A proposta do governo de Luiz Inácio Lula da Silva (PT) de incentivo financeiro à permanência de estudantes no ensino médio pode configurar uma espécie de “contabilidade criativa” na opinião de economistas. A razão é que o projeto que institui o mecanismo excetua os recursos que a União destinará à nova política pública do limite de despesas previsto para 2023.
O governo federal pode participar do fundo que financiará o programa com até R$ 20 bilhões, na forma de ações de estatais ou aportes diretos. “Vale observar que o limite de despesa de 2023 já foi ultrapassado em R$ 5 bilhões, o que levou ao contingenciamento de igual valor”, destaca Felipe Salto, economista-chefe da Warren Investimentos.
“Seja qual for o montante aportado, a consequência será a piora do já elevado déficit público de 2023, projetado pelo governo federal em R$ 177,4 bilhões ou R$ 172,4 bilhões, considerando-se o contingenciamento”, diz o economista.
Na terça-feira (27), uma medida provisória (MP) editada pelo presidente estabeleceu as diretrizes do programa, que será gerido pelo Ministério da Educação (MEC). Conforme o texto, o fundo será operacionalizado pela Caixa Econômica Federal e, além da União, terá a participação de outros cotistas, pessoas físicas ou jurídicas, de direito público ou privado.
A MP também prevê articulação com estados, municípios e o Distrito Federal, com a intenção de potencializar esforços para redução da evasão escolar dos jovens atendidos.
A ideia é que estudantes de baixa renda, incluídos no Cadastro Único, passem a receber uma bolsa mensal e tenham direito a uma poupança, que poderá ser sacada ao fim do ensino médio. A intenção é reduzir a evasão nessa etapa, que chega a 16%, segundo o MEC.
Para ter acesso à poupança, o aluno precisará ter frequência mínima, garantir aprovação ao fim do ano letivo e fazer a matrícula no ano seguinte, quando for o caso. A regra também exige participação em provas como o Exame Nacional do Ensino Médio (Enem).
“Um ato conjunto dos ministros da Educação e da Fazenda vai definir valores, formas de pagamento, critérios de operacionalização e uso da poupança de incentivo à permanência e conclusão escolar”, diz nota divulgada pelo Palácio do Planalto.

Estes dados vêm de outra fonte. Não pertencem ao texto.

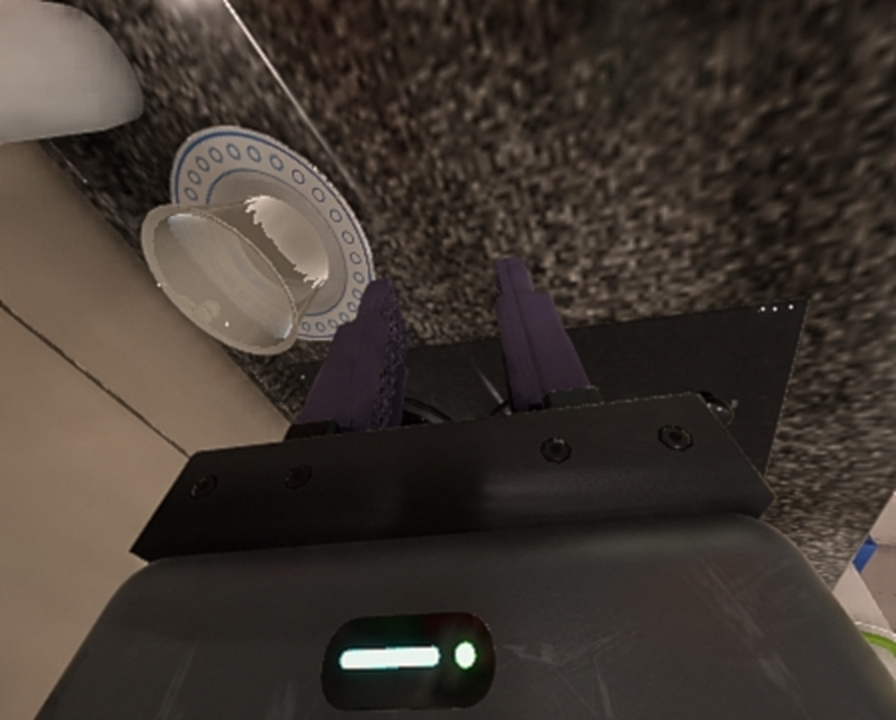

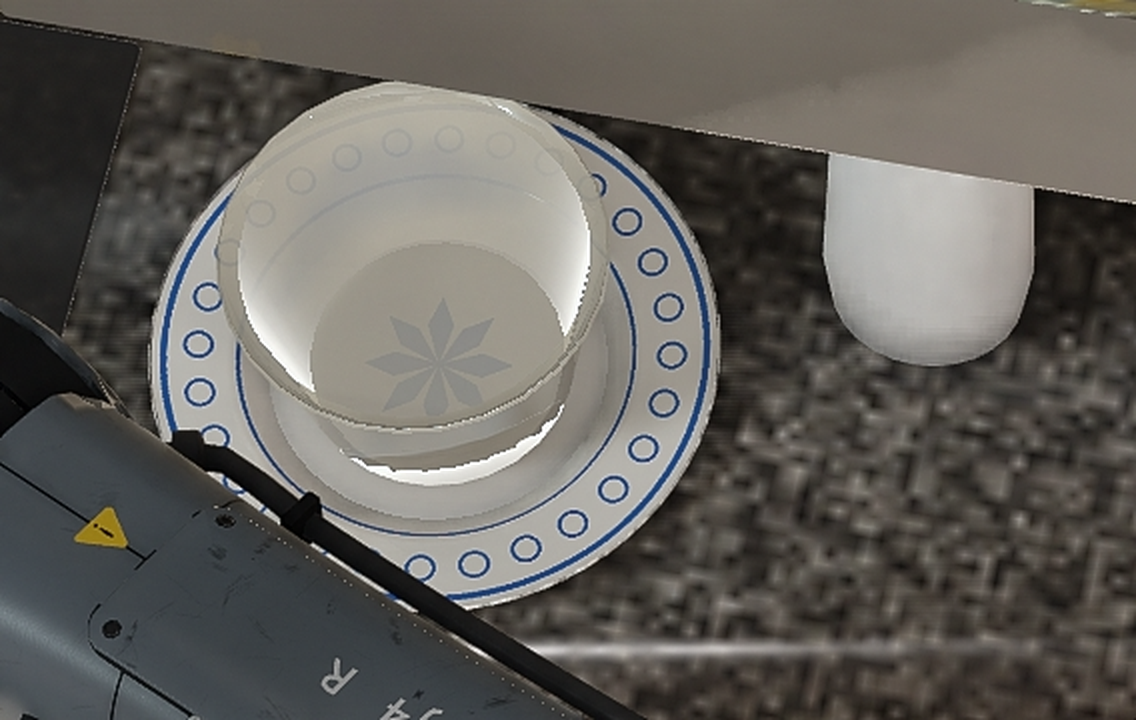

Simulações do MEC obtidas pelo jornal “Folha de S.Paulo” indicam que as bolsas mensais ficariam em torno de R$ 167 por aluno, e o saldo da poupança ao final do curso chegaria a R$ 3 mil.
Na quarta-feira (29), projeto de lei complementar que permite o uso de recursos do Fundo Social para custear despesas com programa (PLP 243/2023) foi aprovada no Senado com 61 votos favoráveis e nenhum contrário. O texto, de autoria do senador Humberto Costa (PT-PE), foi aprovado na forma do substitutivo do relator, senador Randolfe Rodrigues (sem partido-AP).
O Fundo Social foi criado pela Lei 12.351, de 2010, com o intuito de direcionar para a educação recursos gerados pela exploração do petróleo extraído da camada pré-sal. A proposta, que agora segue para a Câmara, autoriza o uso do superávit financeiro do fundo, em 2023, para financiar o programa.
O resultado unânime no Senado foi fruto de acordo entre base governista e oposição, no qual o governo se comprometeu a retirar da MP alguns dispositivos como a permissão para excepcionalizar os recursos de leilões do pré-sal.
Líder da oposição, o senador Rogério Marinho (PL-RN), criticou a forma como o projeto e a MP foram apresentados. “O governo passaria um cheque em branco a um programa que não estava nítido”, disse.
Economistas criticam "drible" em regra fiscal
“O normal é o seguinte: vou fazer uma política pública, então coloco no Orçamento. Se eu estou criando um fundo privado, que vai ser gerido pela Caixa, é porque estou querendo colocar essa política fora do Orçamento. E por quê? Para escapar dos limites de despesa”, disse Marcos Mendes, pesquisador do Insper, ao jornal “O Estado de S.Paulo”.
O ex-secretário do Tesouro Nacional e economista da Asa Investment, Jeferson Bittencourt, também disse à publicação ver o instrumento com estranheza. “Usar fundos privados exclusivamente para fazer política pública é uma estratégia vista com receio por técnicos, até pelos alertas emitidos pelos órgãos de controle já há bastante tempo”, afirmou.
Para Salto, da Warren, o projeto de lei enfraquece a credibilidade da nova regra fiscal, “já fragilizada pela atual discussão a respeito do contingenciamento possível em 2024”.
“Pouco importa a fonte apontada para fins fiscais. Só não haveria impacto fiscal se houvesse corte compensatório de outra despesa primária ou aumento de receita primária”, diz. “No mais, preocupa a estratégia de excetuar despesas, que cheira à velha contabilidade criativa.”